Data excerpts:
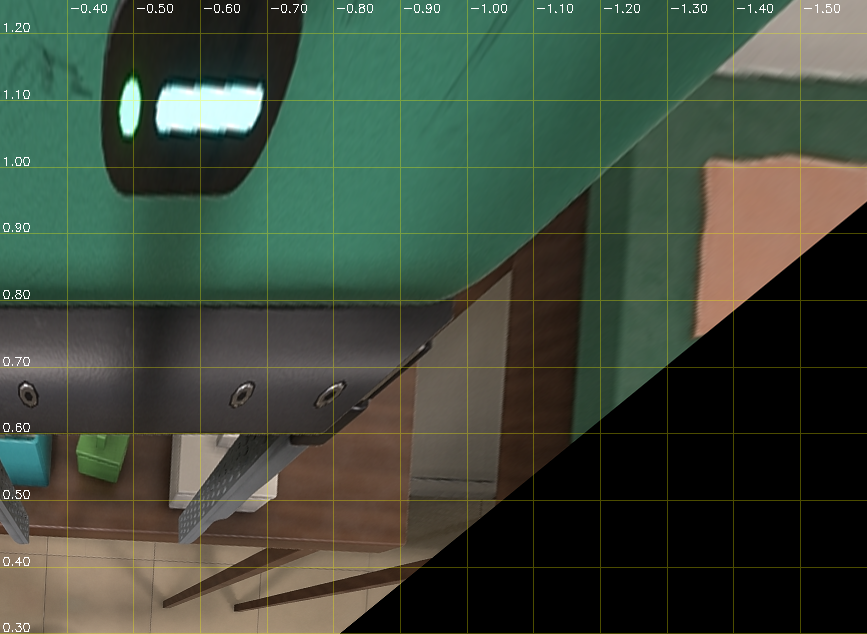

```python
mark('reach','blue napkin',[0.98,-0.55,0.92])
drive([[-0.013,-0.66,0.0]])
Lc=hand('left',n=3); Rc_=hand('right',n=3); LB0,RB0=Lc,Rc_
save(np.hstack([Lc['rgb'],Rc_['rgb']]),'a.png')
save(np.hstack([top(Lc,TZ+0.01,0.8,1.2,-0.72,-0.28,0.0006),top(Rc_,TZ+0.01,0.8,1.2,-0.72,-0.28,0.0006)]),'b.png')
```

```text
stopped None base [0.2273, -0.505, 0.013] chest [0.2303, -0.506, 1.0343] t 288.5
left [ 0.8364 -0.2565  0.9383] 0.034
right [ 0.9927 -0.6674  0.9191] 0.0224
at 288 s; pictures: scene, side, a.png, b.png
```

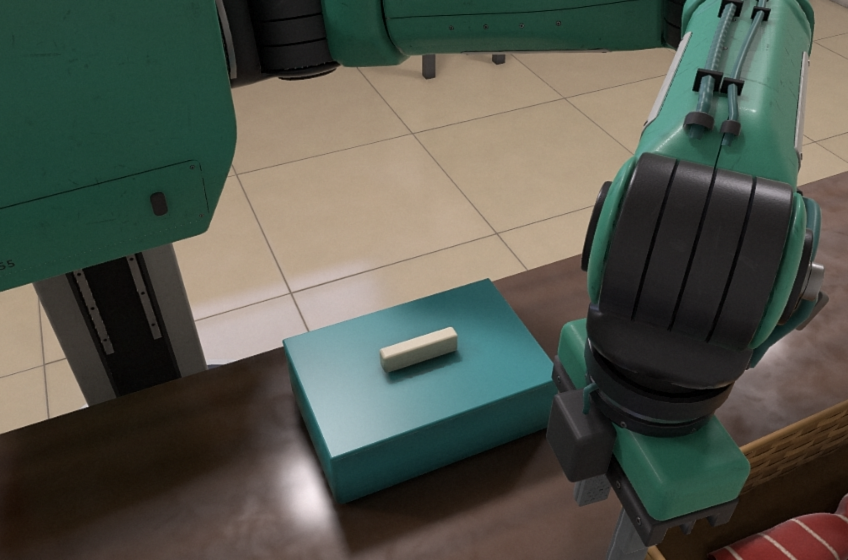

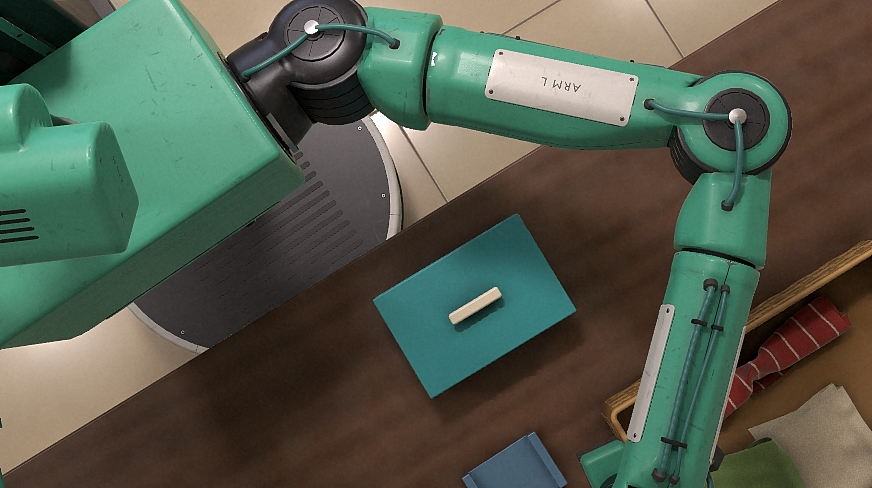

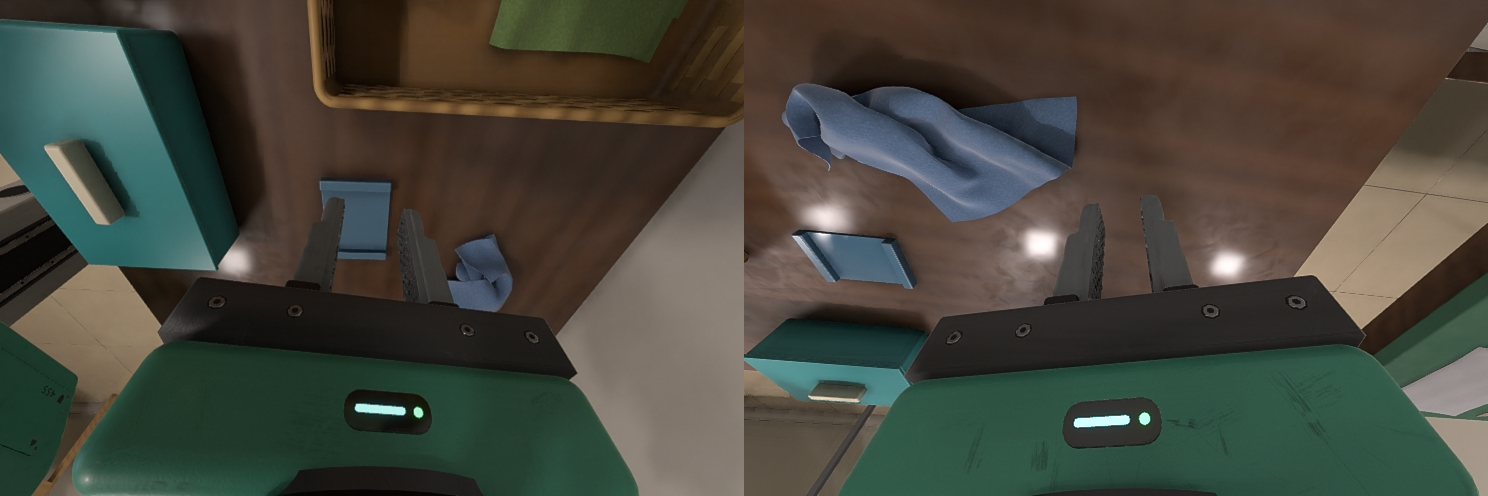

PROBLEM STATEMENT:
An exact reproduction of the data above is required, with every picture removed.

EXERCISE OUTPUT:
```python
mark('reach','blue napkin',[0.98,-0.55,0.92])
drive([[-0.013,-0.66,0.0]])
Lc=hand('left',n=3); Rc_=hand('right',n=3); LB0,RB0=Lc,Rc_
save(np.hstack([Lc['rgb'],Rc_['rgb']]),'a.png')
save(np.hstack([top(Lc,TZ+0.01,0.8,1.2,-0.72,-0.28,0.0006),top(Rc_,TZ+0.01,0.8,1.2,-0.72,-0.28,0.0006)]),'b.png')
```

```text
stopped None base [0.2273, -0.505, 0.013] chest [0.2303, -0.506, 1.0343] t 288.5
left [ 0.8364 -0.2565  0.9383] 0.034
right [ 0.9927 -0.6674  0.9191] 0.0224
at 288 s; pictures: scene, side, a.png, b.png
```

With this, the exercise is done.